ROUTIER


Le métier de routier en France à la Belle Époque (1890–1914)
À la Belle Époque, le métier de routier tel qu’on le connaît aujourd’hui n’existait pas encore dans sa forme moderne. Le transport routier était en pleine mutation, mais dominé par des moyens encore rudimentaires. Voici un aperçu de cette période fascinante :
Transport hippomobile : Les marchandises étaient principalement acheminées par des charrettes tirées par des chevaux. Ce mode de transport était lent, soumis aux aléas climatiques et à l’état souvent médiocre des routes.
Début de la motorisation : Les premiers camions à moteur apparaissent à la fin du XIXe siècle, notamment grâce à des pionniers comme Marius Berliet, qui développe des véhicules utilitaires à Lyon. Mais leur usage reste limité à des zones urbaines ou industrielles.
Croissance économique : La Belle Époque est marquée par une forte croissance industrielle, ce qui stimule les besoins en transport de marchandises. Le charbon, par exemple, voit sa production exploser, nécessitant des solutions logistiques plus efficaces
Infrastructure routière
Routes en mauvais état : Malgré les efforts de l’administration des Ponts et Chaussées, les routes françaises sont encore peu adaptées aux véhicules lourds. Les chemins sont souvent impraticables en hiver ou après la pluie.

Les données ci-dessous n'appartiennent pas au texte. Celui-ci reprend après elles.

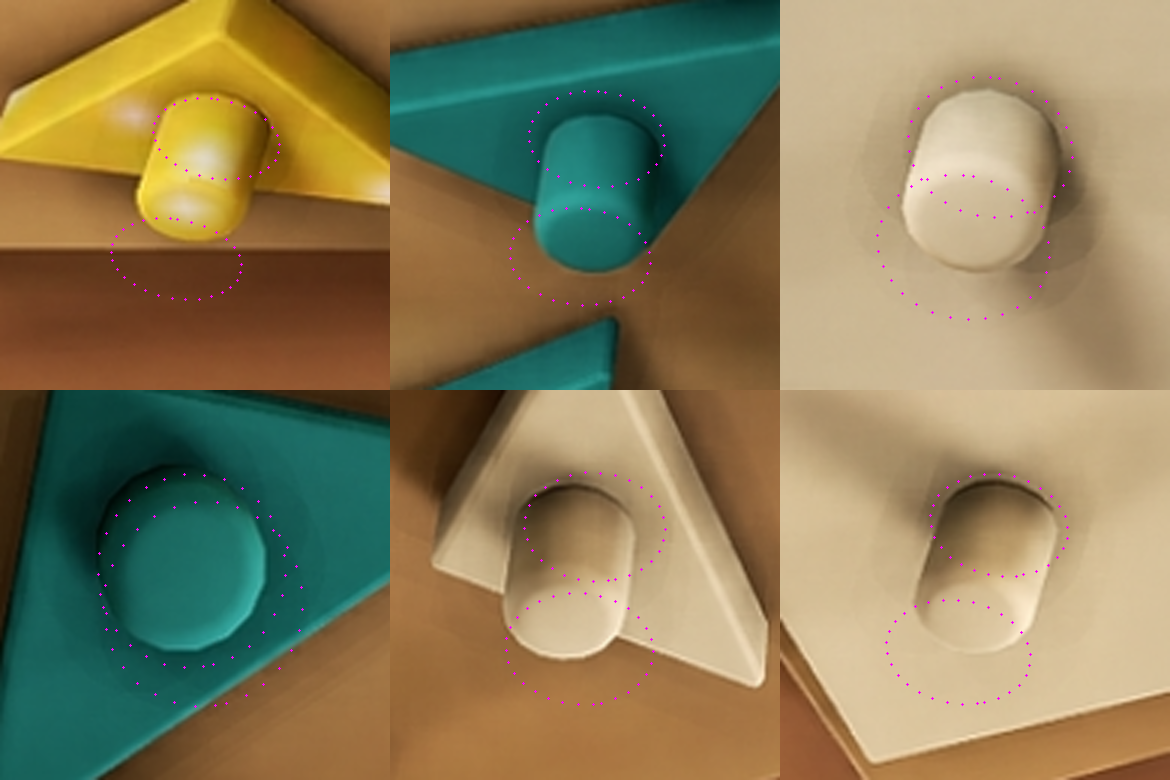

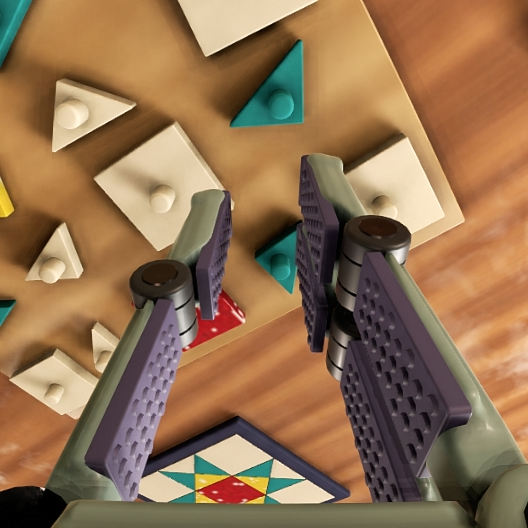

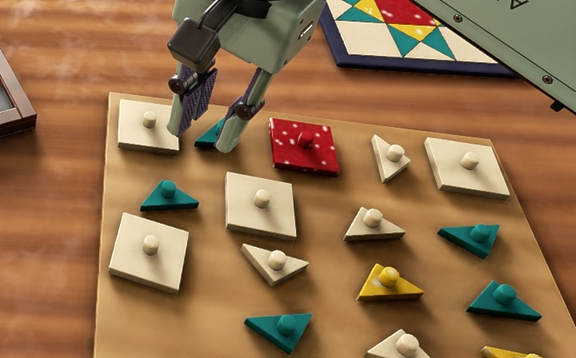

Corvée des chemins : Jusqu’à la fin du XVIIIe siècle, les routes étaient entretenues par les paysans via la corvée. Bien que cette pratique ait disparu, l’entretien reste un défi majeur à la Belle Époque.
Pas encore des “routiers” : Le terme “routier” n’est pas encore utilisé pour désigner les conducteurs de camions. Les professionnels du transport sont plutôt des charretiers ou des voituriers.
Naissance d’une vocation : Avec l’apparition des premiers camions, le métier commence à se structurer. Les conducteurs doivent maîtriser des engins complexes, souvent capricieux, et faire preuve d’ingéniosité pour affronter les routes difficiles.
La Belle Époque est donc une période charnière : le métier de routier n’est pas encore pleinement né, mais les bases sont posées. Les innovations techniques, la croissance économique et les besoins logistiques vont bientôt faire émerger une nouvelle figure professionnelle celle du routier moderne qui prendra son essor après la Première Guerre mondiale.

Le convoi du vin volé… et retrouvé grâce à une panne
Dans les années 1910, un jeune routier nommé Gaston Delorme, originaire de Bordeaux, était chargé de transporter des barriques de vin vers Paris pour une grande exposition gastronomique. Il conduisait un Berliet CBA, un camion robuste mais capricieux, sur les routes cahoteuses du centre de la France.
Alors qu’il faisait une halte dans un petit village de l’Allier, Gaston s’absenta pour réparer une fuite d’huile. À son retour… plus de barriques ! Panique. Il interrogea les villageois, mais personne n’avait rien vu ou du moins, personne ne voulait parler.
Mais Gaston, malin comme un singe, se souvint d’un détail : son camion avait une particularité sonore un cliquetis métallique unique dû à une pièce mal fixée. Il se mit à l’écoute dans les ruelles… et bingo ! Il entendit le bruit caractéristique dans une grange à l’écart.
Il entra, et trouva un autre camion, volé quelques jours plus tôt, chargé de ses barriques. Les voleurs avaient tenté de transvaser le vin, mais leur propre véhicule était tombé en panne… ironie du sort. Gaston alerta la gendarmerie, récupéra son précieux chargement, et devint une légende locale.
Épilogue
Gaston fut décoré par la Chambre de Commerce de Bordeaux pour sa bravoure et son flair. On raconte qu’il reçut, en plus, une barrique rien que pour lui, qu’il partagea avec les mécanos du dépôt. Et son camion ? Il continua de faire ce bruit étrange… devenu sa signature sonore.